Nakime (Sonoya Mizuno) is a Jedi Padawan who, after falling in battle, wakes up blinded, with two scars running down her eyes, keeping them closed to the strange world around her as she attempts to think and feel her way through its mysteries. It’s an obvious metaphor, but rendered strikingly in extremely appealing colour and detail. This isn’t just a short that happens to have been animated in CGI, but could have only been animated that way, and it puts it to good use at every turn.

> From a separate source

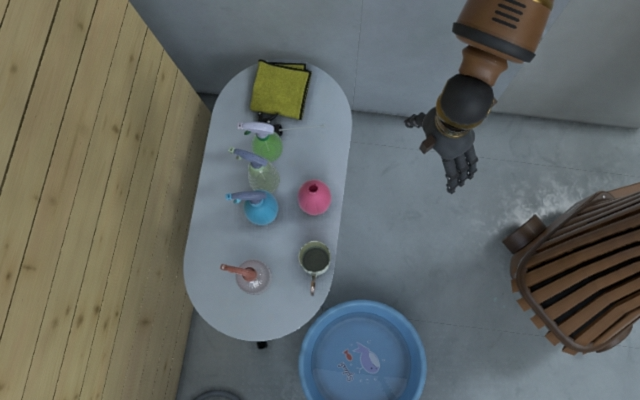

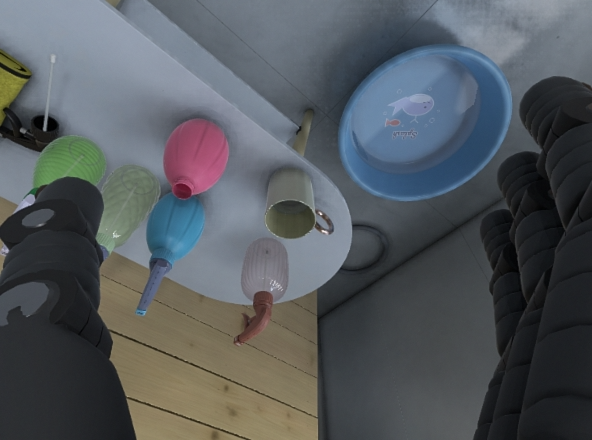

Some may not vibe with the psychedelia of this short, or its use of symbolism and inference rather than explicit exposition, but to me, it’s very symbolic of exactly the kind of storytelling that this collection exists to provide.
“Black”
And here we have what it is, to my mind, the very best short film that Star Wars: Visions has produced across its three volumes. “Black” is the cleanest expression of the anthology’s underpinning ideas about channelling franchise fare through experimental visual storytelling; a remarkable near-wordless flurry of sight and sound depicting the whirring cogs of the Imperial machine through the first-hand experiences of a rank-and-file Stormtrooper.

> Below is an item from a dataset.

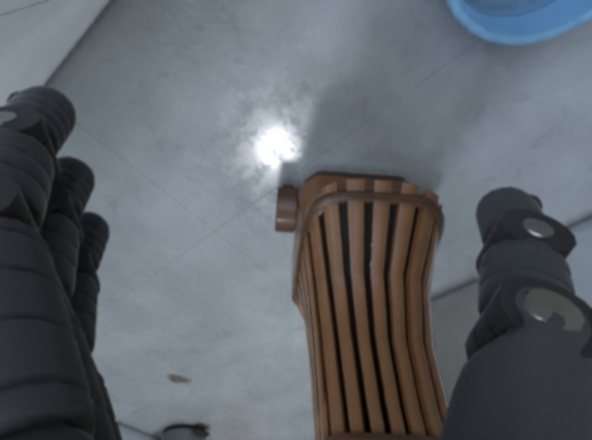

Set to often whimsical jazz music and upbeat percussion, “Black” shows terrifyingly chaotic scenes blending in and out of one another, occasionally lapsing into dead silence as the horrors of war become too much to bear. It’s the kind of thing you could watch again and again, picking up new details every time. The effect, in its deliberate idiosyncrasies and dreamlike continuity, is of a beautiful nightmare that leads us through a hellscape of war and devastation.
As a payoff to this volume, “Black” is a real masterpiece. But it’s also a prime example of the value of this series overall, and the scope of storytelling opportunities contained in a franchise so seemingly determined to be as frictionless as possible. A remarkably expressive visual achievement.